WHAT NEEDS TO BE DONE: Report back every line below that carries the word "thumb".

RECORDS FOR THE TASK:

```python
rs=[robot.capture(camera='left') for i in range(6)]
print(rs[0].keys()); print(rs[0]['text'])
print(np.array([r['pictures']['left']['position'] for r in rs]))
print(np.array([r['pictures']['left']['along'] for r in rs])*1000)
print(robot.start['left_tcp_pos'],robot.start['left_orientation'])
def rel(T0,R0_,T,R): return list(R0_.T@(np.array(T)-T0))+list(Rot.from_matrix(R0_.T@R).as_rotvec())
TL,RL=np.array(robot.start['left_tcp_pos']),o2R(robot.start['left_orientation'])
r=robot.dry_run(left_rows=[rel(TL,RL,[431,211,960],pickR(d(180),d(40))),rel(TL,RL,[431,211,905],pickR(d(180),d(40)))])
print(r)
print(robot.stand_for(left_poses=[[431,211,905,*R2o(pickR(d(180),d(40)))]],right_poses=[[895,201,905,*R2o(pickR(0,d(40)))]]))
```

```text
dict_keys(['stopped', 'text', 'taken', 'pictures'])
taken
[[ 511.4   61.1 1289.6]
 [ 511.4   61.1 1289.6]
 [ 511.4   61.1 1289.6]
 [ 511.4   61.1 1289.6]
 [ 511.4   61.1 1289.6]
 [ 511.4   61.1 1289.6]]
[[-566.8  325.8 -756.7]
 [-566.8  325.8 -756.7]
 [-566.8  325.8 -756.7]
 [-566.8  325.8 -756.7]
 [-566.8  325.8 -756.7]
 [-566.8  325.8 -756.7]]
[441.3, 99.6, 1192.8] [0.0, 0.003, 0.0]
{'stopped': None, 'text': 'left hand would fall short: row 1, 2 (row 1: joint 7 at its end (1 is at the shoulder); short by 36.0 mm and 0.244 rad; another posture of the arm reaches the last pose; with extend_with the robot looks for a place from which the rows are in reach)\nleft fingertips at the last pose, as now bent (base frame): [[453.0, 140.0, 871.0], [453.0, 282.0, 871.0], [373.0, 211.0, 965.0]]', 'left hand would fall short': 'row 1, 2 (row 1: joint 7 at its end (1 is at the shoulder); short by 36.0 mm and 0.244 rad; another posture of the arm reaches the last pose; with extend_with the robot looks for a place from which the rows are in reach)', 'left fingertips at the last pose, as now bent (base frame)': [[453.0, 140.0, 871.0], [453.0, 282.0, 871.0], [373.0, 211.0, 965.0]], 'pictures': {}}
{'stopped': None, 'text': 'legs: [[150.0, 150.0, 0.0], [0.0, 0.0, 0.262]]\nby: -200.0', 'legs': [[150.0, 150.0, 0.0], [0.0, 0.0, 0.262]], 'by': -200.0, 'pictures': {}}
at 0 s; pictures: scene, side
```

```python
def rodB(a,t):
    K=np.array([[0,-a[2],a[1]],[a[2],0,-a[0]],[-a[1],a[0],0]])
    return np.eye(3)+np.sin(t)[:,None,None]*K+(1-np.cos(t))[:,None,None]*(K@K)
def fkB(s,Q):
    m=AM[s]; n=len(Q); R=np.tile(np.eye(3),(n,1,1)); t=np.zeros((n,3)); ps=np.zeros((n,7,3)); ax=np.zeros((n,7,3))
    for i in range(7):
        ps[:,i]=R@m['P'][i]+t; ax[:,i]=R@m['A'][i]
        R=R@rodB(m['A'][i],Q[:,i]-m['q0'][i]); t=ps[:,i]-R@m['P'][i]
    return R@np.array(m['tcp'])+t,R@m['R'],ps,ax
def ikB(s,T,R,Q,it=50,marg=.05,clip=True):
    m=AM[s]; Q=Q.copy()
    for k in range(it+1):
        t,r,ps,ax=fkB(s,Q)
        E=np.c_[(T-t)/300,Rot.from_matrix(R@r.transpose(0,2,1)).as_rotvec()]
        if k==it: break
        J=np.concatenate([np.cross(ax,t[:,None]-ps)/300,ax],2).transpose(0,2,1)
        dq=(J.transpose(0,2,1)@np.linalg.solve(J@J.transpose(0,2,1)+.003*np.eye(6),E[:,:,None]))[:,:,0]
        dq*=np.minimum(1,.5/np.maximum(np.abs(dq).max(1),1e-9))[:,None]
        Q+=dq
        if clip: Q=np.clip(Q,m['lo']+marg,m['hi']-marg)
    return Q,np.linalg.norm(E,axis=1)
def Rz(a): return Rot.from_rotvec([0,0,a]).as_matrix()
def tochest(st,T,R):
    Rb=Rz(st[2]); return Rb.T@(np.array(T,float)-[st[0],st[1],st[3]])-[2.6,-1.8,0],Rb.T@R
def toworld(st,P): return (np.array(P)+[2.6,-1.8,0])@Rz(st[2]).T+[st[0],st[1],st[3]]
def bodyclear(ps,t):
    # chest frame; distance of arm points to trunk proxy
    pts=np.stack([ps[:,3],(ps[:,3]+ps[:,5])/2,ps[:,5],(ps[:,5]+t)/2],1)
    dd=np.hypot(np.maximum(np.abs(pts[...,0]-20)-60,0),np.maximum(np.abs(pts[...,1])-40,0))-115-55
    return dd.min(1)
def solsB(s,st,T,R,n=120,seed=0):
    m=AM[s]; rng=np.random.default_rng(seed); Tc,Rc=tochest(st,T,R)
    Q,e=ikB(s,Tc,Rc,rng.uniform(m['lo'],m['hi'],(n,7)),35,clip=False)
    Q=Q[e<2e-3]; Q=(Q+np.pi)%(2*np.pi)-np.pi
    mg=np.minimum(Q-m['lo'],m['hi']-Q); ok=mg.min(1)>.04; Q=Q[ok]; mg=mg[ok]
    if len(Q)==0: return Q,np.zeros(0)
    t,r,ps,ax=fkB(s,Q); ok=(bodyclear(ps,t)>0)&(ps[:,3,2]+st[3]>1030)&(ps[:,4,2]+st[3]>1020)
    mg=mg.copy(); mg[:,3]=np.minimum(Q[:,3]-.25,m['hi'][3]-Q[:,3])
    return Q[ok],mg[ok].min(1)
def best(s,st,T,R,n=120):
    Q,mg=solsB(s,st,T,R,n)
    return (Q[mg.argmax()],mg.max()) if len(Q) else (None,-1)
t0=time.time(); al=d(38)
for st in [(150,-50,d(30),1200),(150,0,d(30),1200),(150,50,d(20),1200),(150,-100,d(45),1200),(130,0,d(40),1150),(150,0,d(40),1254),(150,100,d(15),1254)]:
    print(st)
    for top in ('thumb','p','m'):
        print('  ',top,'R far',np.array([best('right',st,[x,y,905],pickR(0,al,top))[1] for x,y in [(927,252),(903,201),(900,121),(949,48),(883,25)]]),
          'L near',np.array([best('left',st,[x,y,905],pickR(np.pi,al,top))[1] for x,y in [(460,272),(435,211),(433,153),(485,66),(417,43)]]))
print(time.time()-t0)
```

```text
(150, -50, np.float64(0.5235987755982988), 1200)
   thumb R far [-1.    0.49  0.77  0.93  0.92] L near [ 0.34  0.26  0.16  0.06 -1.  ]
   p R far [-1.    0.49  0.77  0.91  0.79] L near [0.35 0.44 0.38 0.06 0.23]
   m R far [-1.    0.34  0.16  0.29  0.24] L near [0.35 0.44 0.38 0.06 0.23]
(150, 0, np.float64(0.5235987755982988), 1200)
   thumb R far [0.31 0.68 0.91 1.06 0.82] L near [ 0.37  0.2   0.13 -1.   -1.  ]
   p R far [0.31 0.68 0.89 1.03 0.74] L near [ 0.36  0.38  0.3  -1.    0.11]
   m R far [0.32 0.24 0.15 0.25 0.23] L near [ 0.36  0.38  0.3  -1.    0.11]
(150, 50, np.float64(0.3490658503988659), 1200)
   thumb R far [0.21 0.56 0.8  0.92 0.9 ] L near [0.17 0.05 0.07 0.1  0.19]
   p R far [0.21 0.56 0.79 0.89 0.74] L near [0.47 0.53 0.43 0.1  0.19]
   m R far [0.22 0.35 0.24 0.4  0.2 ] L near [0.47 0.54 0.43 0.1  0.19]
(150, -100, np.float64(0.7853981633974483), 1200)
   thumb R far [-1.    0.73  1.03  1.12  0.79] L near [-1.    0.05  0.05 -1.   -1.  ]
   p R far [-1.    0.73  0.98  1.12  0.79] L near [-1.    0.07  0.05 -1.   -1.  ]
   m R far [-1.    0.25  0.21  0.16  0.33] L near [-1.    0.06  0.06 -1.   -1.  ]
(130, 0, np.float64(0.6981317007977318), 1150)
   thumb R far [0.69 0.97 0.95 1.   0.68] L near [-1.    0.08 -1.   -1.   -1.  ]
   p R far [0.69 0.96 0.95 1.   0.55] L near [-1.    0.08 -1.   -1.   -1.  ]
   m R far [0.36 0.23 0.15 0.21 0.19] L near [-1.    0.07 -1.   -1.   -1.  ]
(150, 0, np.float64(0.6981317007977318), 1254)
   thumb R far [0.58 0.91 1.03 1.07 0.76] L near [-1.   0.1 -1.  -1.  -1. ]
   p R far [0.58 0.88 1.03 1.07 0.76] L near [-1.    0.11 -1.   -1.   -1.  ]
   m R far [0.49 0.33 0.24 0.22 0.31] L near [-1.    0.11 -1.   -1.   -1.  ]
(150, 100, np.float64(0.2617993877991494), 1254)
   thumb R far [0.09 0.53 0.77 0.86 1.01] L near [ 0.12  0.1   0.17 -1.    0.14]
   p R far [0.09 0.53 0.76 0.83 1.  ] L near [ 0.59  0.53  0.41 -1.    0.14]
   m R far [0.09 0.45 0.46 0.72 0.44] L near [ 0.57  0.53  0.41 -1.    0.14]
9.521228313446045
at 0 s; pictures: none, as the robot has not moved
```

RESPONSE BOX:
    for top in ('thumb','p','m'):
   thumb R far [-1.    0.49  0.77  0.93  0.92] L near [ 0.34  0.26  0.16  0.06 -1.  ]
   thumb R far [0.31 0.68 0.91 1.06 0.82] L near [ 0.37  0.2   0.13 -1.   -1.  ]
   thumb R far [0.21 0.56 0.8  0.92 0.9 ] L near [0.17 0.05 0.07 0.1  0.19]
   thumb R far [-1.    0.73  1.03  1.12  0.79] L near [-1.    0.05  0.05 -1.   -1.  ]
   thumb R far [0.69 0.97 0.95 1.   0.68] L near [-1.    0.08 -1.   -1.   -1.  ]
   thumb R far [0.58 0.91 1.03 1.07 0.76] L near [-1.   0.1 -1.  -1.  -1. ]
   thumb R far [0.09 0.53 0.77 0.86 1.01] L near [ 0.12  0.1   0.17 -1.    0.14]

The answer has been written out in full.